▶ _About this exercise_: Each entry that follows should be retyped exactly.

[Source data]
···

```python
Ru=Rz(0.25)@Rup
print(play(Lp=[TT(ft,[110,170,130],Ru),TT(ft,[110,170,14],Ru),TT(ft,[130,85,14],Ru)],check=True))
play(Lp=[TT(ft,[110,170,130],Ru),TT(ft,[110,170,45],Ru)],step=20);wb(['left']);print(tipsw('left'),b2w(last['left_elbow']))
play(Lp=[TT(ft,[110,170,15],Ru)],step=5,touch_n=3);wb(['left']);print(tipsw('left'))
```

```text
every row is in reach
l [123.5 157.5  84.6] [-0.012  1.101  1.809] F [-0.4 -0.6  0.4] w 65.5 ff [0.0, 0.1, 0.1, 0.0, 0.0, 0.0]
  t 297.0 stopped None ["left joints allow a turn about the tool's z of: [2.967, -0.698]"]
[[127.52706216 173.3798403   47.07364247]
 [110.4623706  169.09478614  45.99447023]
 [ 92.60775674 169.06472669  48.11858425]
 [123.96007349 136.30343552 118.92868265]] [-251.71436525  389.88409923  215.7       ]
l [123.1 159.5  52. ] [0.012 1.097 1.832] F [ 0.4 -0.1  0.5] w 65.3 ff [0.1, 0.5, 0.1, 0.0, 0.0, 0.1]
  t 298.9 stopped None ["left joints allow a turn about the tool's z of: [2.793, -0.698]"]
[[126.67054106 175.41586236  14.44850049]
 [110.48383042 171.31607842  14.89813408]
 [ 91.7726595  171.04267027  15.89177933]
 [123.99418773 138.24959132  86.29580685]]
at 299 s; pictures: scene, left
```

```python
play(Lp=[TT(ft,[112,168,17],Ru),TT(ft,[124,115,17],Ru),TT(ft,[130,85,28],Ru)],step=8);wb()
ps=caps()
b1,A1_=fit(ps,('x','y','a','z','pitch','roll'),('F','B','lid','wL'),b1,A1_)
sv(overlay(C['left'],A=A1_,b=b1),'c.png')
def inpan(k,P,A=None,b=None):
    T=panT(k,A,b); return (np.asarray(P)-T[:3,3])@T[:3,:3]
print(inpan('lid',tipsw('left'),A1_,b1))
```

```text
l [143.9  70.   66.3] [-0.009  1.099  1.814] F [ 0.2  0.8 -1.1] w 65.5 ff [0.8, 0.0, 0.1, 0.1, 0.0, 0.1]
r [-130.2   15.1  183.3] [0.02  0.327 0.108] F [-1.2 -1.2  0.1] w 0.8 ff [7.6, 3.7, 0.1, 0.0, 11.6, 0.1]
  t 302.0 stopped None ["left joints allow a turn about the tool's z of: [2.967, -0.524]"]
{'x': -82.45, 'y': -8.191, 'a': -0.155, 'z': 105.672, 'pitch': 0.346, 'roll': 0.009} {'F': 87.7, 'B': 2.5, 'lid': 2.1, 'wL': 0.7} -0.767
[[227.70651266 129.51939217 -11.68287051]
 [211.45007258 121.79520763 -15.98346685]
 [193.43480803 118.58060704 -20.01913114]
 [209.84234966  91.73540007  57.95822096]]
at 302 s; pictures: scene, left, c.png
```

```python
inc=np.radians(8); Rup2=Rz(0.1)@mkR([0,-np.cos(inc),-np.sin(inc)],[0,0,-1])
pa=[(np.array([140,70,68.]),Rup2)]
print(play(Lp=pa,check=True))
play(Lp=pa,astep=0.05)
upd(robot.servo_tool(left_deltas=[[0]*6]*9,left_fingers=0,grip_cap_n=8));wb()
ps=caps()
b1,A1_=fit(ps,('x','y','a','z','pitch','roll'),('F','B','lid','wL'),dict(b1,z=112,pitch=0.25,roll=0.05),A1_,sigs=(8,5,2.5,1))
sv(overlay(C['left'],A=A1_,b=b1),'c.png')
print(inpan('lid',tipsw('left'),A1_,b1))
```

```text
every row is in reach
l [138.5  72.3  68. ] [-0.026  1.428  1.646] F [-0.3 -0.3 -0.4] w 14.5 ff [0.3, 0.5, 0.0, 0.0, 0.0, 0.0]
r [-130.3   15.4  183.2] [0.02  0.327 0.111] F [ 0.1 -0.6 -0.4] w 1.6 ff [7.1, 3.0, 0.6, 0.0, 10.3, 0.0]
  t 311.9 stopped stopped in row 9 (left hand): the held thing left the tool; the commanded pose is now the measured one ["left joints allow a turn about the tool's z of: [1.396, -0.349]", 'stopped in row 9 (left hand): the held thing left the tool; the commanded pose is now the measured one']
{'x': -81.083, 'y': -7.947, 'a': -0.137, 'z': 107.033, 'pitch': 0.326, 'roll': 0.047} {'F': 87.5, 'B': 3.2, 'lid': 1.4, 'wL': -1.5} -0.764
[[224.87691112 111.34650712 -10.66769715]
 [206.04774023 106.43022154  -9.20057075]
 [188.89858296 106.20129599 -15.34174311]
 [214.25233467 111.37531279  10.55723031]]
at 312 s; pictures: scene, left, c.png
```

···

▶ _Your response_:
```python
Ru=Rz(0.25)@Rup
print(play(Lp=[TT(ft,[110,170,130],Ru),TT(ft,[110,170,14],Ru),TT(ft,[130,85,14],Ru)],check=True))
play(Lp=[TT(ft,[110,170,130],Ru),TT(ft,[110,170,45],Ru)],step=20);wb(['left']);print(tipsw('left'),b2w(last['left_elbow']))
play(Lp=[TT(ft,[110,170,15],Ru)],step=5,touch_n=3);wb(['left']);print(tipsw('left'))
```

```text
every row is in reach
l [123.5 157.5  84.6] [-0.012  1.101  1.809] F [-0.4 -0.6  0.4] w 65.5 ff [0.0, 0.1, 0.1, 0.0, 0.0, 0.0]
  t 297.0 stopped None ["left joints allow a turn about the tool's z of: [2.967, -0.698]"]
[[127.52706216 173.3798403   47.07364247]
 [110.4623706  169.09478614  45.99447023]
 [ 92.60775674 169.06472669  48.11858425]
 [123.96007349 136.30343552 118.92868265]] [-251.71436525  389.88409923  215.7       ]
l [123.1 159.5  52. ] [0.012 1.097 1.832] F [ 0.4 -0.1  0.5] w 65.3 ff [0.1, 0.5, 0.1, 0.0, 0.0, 0.1]
  t 298.9 stopped None ["left joints allow a turn about the tool's z of: [2.793, -0.698]"]
[[126.67054106 175.41586236  14.44850049]
 [110.48383042 171.31607842  14.89813408]
 [ 91.7726595  171.04267027  15.89177933]
 [123.99418773 138.24959132  86.29580685]]
at 299 s; pictures: scene, left
```

```python
play(Lp=[TT(ft,[112,168,17],Ru),TT(ft,[124,115,17],Ru),TT(ft,[130,85,28],Ru)],step=8);wb()
ps=caps()
b1,A1_=fit(ps,('x','y','a','z','pitch','roll'),('F','B','lid','wL'),b1,A1_)
sv(overlay(C['left'],A=A1_,b=b1),'c.png')
def inpan(k,P,A=None,b=None):
    T=panT(k,A,b); return (np.asarray(P)-T[:3,3])@T[:3,:3]
print(inpan('lid',tipsw('left'),A1_,b1))
```

```text
l [143.9  70.   66.3] [-0.009  1.099  1.814] F [ 0.2  0.8 -1.1] w 65.5 ff [0.8, 0.0, 0.1, 0.1, 0.0, 0.1]
r [-130.2   15.1  183.3] [0.02  0.327 0.108] F [-1.2 -1.2  0.1] w 0.8 ff [7.6, 3.7, 0.1, 0.0, 11.6, 0.1]
  t 302.0 stopped None ["left joints allow a turn about the tool's z of: [2.967, -0.524]"]
{'x': -82.45, 'y': -8.191, 'a': -0.155, 'z': 105.672, 'pitch': 0.346, 'roll': 0.009} {'F': 87.7, 'B': 2.5, 'lid': 2.1, 'wL': 0.7} -0.767
[[227.70651266 129.51939217 -11.68287051]
 [211.45007258 121.79520763 -15.98346685]
 [193.43480803 118.58060704 -20.01913114]
 [209.84234966  91.73540007  57.95822096]]
at 302 s; pictures: scene, left, c.png
```

```python
inc=np.radians(8); Rup2=Rz(0.1)@mkR([0,-np.cos(inc),-np.sin(inc)],[0,0,-1])
pa=[(np.array([140,70,68.]),Rup2)]
print(play(Lp=pa,check=True))
play(Lp=pa,astep=0.05)
upd(robot.servo_tool(left_deltas=[[0]*6]*9,left_fingers=0,grip_cap_n=8));wb()
ps=caps()
b1,A1_=fit(ps,('x','y','a','z','pitch','roll'),('F','B','lid','wL'),dict(b1,z=112,pitch=0.25,roll=0.05),A1_,sigs=(8,5,2.5,1))
sv(overlay(C['left'],A=A1_,b=b1),'c.png')
print(inpan('lid',tipsw('left'),A1_,b1))
```

```text
every row is in reach
l [138.5  72.3  68. ] [-0.026  1.428  1.646] F [-0.3 -0.3 -0.4] w 14.5 ff [0.3, 0.5, 0.0, 0.0, 0.0, 0.0]
r [-130.3   15.4  183.2] [0.02  0.327 0.111] F [ 0.1 -0.6 -0.4] w 1.6 ff [7.1, 3.0, 0.6, 0.0, 10.3, 0.0]
  t 311.9 stopped stopped in row 9 (left hand): the held thing left the tool; the commanded pose is now the measured one ["left joints allow a turn about the tool's z of: [1.396, -0.349]", 'stopped in row 9 (left hand): the held thing left the tool; the commanded pose is now the measured one']
{'x': -81.083, 'y': -7.947, 'a': -0.137, 'z': 107.033, 'pitch': 0.326, 'roll': 0.047} {'F': 87.5, 'B': 3.2, 'lid': 1.4, 'wL': -1.5} -0.764
[[224.87691112 111.34650712 -10.66769715]
 [206.04774023 106.43022154  -9.20057075]
 [188.89858296 106.20129599 -15.34174311]
 [214.25233467 111.37531279  10.55723031]]
at 312 s; pictures: scene, left, c.png
```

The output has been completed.